Colonial Pipeline Company Eyes Expansion After Spills

Johnny Kauffman / WABE

A business development manager for the Alpharetta-based Colonial Pipeline Company told a Georgia legislative committee Thursday it continues to consider expansion following two incidents that spilled gas in a rural parts of Alabama.

“Demand for our services exceed supply. We’ve been full for going on 5 years now. We’re constantly looking at ways to expand.” said Don Gardner. “Shippers certainly want us to and we try to.”

Following the spills, and subsequent shutdowns of the pipelines, gas prices jumped around the South. The Colonial estimates its line from Houston to New Jersey deliveries 40 percent of the East Coast’s supply. 

But proposals for new pipelines in Georgia, and probably anywhere in the country, are likely to get caught in a debate over property rights that has united conservative Republicans and environmentalists here.

Effingham County Rep. Bill Hitchens chairs the committee. He said his constituents are concerned about private companies taking over their land to build new pipelines. He was behind a moratorium on the practice passed by the legislature this year. It ends next summer.
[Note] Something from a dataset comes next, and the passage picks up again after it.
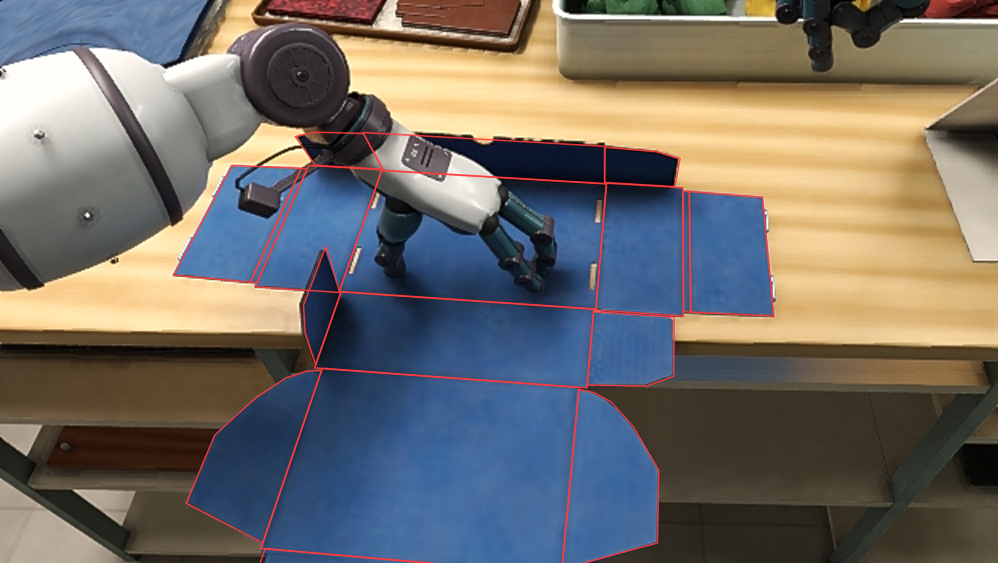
“Most of them just think it’s wrong that some company that wants to make a lot of money can come and take their property away and put something on there that may really affect them very negatively in the future, or their children or grandchildren,” said Hitchens.

The state recently blocked construction of a pipeline that would have run near the coast.
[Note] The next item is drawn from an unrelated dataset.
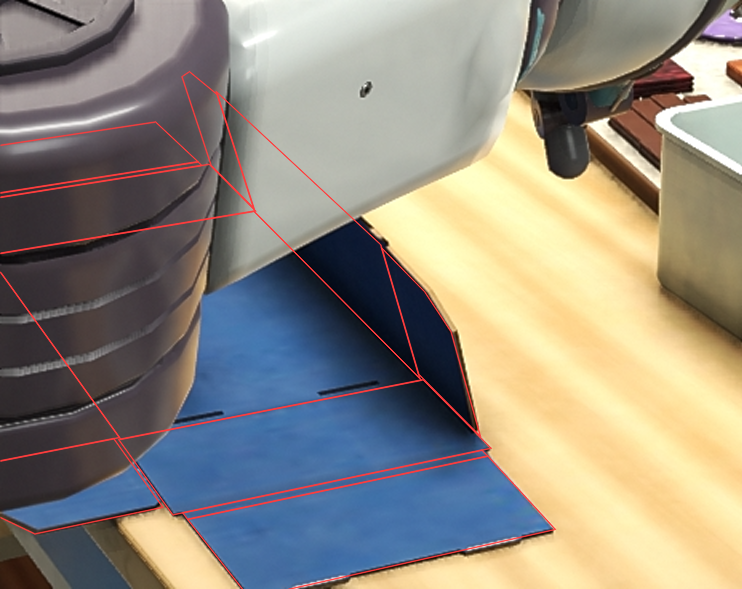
Hitchens says he expects new measures on pipelines during the legislative session next year. Any bill reflecting the work of the committee is likely to have priority. Hitchens appears focused on property rights.
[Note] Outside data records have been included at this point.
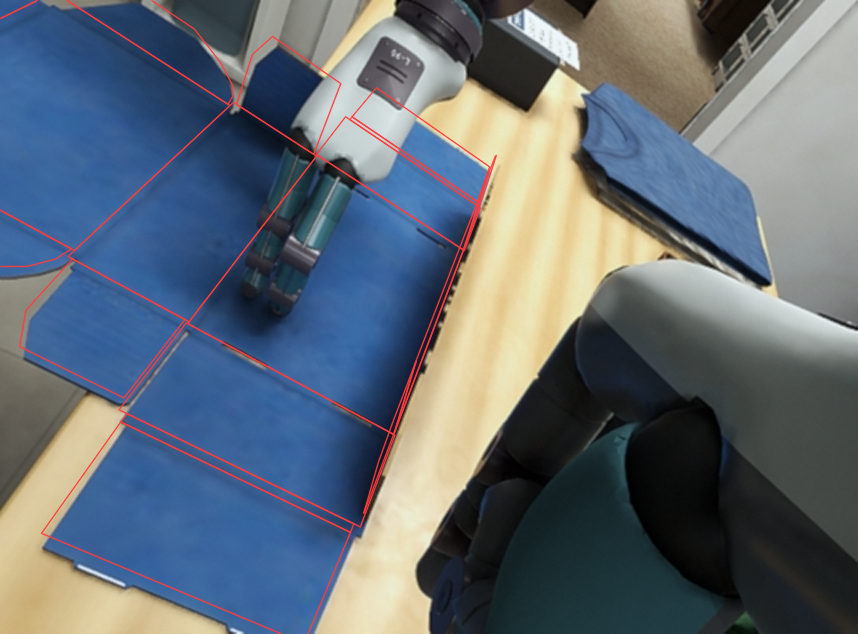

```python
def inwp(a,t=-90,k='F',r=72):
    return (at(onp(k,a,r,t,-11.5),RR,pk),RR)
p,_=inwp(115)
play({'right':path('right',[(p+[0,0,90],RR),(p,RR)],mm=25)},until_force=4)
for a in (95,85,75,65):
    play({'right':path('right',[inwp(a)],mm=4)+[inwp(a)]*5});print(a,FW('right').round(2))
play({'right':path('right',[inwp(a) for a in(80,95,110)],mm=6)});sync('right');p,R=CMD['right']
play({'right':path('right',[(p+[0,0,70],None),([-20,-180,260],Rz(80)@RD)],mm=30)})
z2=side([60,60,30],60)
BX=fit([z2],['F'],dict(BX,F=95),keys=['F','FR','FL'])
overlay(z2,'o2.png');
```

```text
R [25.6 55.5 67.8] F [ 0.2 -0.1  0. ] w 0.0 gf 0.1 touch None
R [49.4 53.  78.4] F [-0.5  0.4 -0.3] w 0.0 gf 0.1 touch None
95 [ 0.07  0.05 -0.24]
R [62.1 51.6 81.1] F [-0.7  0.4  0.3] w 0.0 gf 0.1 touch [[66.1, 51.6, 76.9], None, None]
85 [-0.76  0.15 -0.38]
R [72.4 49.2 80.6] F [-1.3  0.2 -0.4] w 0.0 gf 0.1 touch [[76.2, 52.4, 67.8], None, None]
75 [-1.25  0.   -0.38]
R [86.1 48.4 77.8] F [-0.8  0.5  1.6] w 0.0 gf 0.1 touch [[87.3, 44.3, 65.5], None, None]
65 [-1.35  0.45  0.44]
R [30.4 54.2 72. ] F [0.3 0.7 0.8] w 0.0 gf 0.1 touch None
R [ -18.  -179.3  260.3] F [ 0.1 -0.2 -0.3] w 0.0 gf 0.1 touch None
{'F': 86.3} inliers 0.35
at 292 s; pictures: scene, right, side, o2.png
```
“Eminent domain, if that’s stopped, it stops all the other issues. I think that’s what citizens are most concerned about is their property. The others are subsequent, you know, environmental issues,” said Hitchens.

Environmental lawyers and activists at the meeting joined the chorus of concerns over property rights, noting the potential ground water pollution, physical danger and long term loss of property value that can result from a spill or even relatively small leak.